Experiment with Purpose

Mark Maybury, chief technology officer at Stanley Black & Decker, offered a personal note of thanks for his company’s award, noting that former Fordham professor Raymond Schroth, S.J., FCRH ’55, married him and his wife 34 years ago. Like John Deere, he noted that his firm has a long history of evolution, and although it still makes iconic brands like Craftsman tools, it has also branched out into areas such as electronic tags that identify newborns and their mothers to ensure they don’t get separated. The secret to innovation, he said, is to observe carefully, listen deeply, think outside the box, and experiment with purpose.

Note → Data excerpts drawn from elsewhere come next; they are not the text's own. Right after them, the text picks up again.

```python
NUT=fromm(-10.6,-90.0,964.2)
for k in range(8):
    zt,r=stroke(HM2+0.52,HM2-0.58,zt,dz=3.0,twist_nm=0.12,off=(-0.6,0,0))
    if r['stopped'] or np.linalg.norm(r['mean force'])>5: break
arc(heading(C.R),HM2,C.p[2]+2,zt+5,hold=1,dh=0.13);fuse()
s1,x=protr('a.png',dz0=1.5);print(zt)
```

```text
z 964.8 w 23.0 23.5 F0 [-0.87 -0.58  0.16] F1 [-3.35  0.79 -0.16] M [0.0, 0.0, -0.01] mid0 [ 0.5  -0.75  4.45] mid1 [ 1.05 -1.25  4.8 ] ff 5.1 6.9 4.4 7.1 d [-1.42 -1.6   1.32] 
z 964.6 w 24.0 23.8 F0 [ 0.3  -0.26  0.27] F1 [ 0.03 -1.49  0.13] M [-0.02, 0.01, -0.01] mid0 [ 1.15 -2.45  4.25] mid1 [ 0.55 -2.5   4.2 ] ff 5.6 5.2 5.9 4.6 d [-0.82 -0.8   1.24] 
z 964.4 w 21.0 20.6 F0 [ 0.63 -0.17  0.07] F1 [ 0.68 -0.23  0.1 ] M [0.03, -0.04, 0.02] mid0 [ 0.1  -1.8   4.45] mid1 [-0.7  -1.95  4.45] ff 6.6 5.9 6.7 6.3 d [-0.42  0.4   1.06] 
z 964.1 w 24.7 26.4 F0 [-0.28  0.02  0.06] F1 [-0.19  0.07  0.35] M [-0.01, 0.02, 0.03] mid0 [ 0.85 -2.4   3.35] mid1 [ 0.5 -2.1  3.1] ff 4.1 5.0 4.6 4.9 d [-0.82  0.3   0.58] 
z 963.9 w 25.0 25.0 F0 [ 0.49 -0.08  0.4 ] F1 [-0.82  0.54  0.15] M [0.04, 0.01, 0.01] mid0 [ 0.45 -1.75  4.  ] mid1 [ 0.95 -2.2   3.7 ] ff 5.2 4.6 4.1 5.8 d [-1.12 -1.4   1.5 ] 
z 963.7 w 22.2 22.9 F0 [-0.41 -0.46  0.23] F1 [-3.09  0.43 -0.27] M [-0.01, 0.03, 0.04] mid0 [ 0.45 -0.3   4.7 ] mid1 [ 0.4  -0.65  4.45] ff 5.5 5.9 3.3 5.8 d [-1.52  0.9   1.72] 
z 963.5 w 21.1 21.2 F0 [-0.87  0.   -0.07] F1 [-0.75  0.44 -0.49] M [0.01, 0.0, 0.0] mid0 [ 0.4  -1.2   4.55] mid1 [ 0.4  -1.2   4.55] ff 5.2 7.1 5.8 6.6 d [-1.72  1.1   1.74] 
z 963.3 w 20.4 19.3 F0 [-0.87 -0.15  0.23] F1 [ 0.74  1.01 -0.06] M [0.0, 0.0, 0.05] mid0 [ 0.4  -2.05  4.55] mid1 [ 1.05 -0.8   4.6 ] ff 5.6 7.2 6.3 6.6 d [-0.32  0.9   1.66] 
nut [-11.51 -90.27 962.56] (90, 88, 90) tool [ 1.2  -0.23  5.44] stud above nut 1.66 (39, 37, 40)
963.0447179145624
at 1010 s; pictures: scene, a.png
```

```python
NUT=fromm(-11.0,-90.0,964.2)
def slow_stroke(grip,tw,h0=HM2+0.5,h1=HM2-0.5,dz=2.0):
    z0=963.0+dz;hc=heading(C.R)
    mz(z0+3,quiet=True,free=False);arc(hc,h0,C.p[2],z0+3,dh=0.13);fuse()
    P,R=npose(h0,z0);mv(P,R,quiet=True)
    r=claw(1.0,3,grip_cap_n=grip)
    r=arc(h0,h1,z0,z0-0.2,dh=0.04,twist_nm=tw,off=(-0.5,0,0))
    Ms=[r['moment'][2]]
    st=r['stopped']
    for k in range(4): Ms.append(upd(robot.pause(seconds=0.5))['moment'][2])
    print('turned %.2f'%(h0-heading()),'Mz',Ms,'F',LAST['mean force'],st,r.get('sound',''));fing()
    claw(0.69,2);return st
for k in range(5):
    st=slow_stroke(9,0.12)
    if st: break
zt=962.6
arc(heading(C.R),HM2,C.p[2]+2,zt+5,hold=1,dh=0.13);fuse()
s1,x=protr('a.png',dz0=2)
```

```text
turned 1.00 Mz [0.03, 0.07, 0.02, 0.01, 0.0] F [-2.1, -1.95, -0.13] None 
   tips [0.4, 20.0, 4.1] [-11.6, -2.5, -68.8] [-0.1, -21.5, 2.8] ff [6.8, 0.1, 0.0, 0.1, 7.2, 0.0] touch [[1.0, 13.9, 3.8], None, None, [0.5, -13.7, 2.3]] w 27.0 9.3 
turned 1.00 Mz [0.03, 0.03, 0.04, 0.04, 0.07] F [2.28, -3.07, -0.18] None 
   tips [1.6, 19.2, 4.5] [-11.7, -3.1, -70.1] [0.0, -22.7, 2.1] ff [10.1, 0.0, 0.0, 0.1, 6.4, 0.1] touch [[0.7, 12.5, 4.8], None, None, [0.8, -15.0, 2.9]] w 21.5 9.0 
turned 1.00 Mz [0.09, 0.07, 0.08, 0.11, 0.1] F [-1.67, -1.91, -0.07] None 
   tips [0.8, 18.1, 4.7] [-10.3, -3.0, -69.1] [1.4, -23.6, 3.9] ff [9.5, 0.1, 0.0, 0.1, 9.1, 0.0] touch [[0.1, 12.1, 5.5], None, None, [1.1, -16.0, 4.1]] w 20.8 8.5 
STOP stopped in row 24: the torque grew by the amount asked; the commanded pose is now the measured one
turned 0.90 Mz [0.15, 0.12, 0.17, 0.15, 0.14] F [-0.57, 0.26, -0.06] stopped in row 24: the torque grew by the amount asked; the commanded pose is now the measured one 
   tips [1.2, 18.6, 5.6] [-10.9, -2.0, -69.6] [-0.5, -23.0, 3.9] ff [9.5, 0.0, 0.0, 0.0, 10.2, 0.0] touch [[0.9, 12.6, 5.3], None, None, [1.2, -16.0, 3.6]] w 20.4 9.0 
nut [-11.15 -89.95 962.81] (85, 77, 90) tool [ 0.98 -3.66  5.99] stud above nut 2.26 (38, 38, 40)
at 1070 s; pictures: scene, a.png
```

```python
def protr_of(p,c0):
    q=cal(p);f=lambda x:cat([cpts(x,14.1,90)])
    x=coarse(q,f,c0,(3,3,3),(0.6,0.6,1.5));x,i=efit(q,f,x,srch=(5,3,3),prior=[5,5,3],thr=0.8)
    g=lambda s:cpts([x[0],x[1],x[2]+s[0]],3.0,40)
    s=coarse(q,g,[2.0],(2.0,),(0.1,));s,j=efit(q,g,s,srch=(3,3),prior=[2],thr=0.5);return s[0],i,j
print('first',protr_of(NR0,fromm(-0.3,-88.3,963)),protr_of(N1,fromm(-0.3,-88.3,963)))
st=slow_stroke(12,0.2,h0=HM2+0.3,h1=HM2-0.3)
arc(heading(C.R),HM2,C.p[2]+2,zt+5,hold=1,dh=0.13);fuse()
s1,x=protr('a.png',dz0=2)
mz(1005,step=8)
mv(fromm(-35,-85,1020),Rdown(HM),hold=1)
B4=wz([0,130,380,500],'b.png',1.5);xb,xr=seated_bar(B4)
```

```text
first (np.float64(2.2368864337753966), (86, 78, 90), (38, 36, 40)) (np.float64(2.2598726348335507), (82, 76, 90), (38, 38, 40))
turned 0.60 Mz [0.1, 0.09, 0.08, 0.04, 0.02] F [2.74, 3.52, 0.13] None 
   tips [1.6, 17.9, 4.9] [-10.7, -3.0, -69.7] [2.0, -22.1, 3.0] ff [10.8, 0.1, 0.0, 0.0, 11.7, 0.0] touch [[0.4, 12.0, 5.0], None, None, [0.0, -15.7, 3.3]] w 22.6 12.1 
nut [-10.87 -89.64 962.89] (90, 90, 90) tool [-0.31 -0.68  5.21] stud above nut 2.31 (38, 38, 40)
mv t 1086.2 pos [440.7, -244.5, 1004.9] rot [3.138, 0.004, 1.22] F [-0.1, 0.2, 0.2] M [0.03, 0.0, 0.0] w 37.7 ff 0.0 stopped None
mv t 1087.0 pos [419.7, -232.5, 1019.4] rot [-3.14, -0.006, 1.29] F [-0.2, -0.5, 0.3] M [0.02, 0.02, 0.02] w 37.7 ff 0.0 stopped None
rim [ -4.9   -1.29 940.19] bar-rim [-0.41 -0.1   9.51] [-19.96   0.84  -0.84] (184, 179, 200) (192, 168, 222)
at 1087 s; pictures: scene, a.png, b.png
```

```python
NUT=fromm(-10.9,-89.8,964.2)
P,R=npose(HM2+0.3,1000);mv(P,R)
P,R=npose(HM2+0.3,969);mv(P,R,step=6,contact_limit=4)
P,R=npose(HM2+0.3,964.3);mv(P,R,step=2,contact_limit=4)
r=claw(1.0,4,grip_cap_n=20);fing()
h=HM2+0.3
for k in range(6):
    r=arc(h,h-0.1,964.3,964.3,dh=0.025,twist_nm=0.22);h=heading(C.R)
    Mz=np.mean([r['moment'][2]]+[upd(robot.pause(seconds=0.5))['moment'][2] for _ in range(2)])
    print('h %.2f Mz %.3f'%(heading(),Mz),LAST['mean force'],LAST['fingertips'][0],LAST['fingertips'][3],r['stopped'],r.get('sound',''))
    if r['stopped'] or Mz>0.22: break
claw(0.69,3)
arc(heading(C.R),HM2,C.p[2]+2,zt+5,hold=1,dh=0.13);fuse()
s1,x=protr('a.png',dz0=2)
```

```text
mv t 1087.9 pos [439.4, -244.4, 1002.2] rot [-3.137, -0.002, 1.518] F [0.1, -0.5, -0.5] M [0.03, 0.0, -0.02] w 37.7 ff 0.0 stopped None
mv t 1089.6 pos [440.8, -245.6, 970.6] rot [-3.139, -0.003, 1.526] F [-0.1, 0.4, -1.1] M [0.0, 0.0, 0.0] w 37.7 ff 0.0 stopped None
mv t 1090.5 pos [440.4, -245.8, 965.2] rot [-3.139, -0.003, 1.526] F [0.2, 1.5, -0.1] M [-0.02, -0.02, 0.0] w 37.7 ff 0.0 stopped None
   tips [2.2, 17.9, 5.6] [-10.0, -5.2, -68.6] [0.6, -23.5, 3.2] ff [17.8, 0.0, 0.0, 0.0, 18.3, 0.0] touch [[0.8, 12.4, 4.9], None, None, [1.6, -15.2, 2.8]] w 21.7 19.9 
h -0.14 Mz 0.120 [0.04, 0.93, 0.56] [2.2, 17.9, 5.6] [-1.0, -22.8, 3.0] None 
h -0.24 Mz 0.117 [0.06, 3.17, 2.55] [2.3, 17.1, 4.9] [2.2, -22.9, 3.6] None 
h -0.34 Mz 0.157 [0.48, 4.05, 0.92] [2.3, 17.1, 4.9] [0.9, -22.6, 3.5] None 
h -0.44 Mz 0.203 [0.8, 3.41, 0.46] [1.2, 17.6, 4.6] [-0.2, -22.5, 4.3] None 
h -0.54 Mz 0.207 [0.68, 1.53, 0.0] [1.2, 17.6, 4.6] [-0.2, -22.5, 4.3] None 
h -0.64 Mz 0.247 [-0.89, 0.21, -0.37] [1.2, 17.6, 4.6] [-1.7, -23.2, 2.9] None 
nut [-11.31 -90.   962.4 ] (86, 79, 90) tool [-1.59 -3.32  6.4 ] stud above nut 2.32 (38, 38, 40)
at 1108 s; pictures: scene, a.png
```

“I think it’s critical to recognize that the Ignatian philosophy of being men and women for others is embedded in the social good that’s a focus of these awards, and it’s particularly humbling to be recognized not only as an innovative company, but also one that’s dedicated to the social good,” he said.

Buffy Swinehart standing on stage while holding a robotoci theray duck
Buffy Swinehart, senior manager of social purpose at Aflac, shows off the company’s therapeutic robot duck.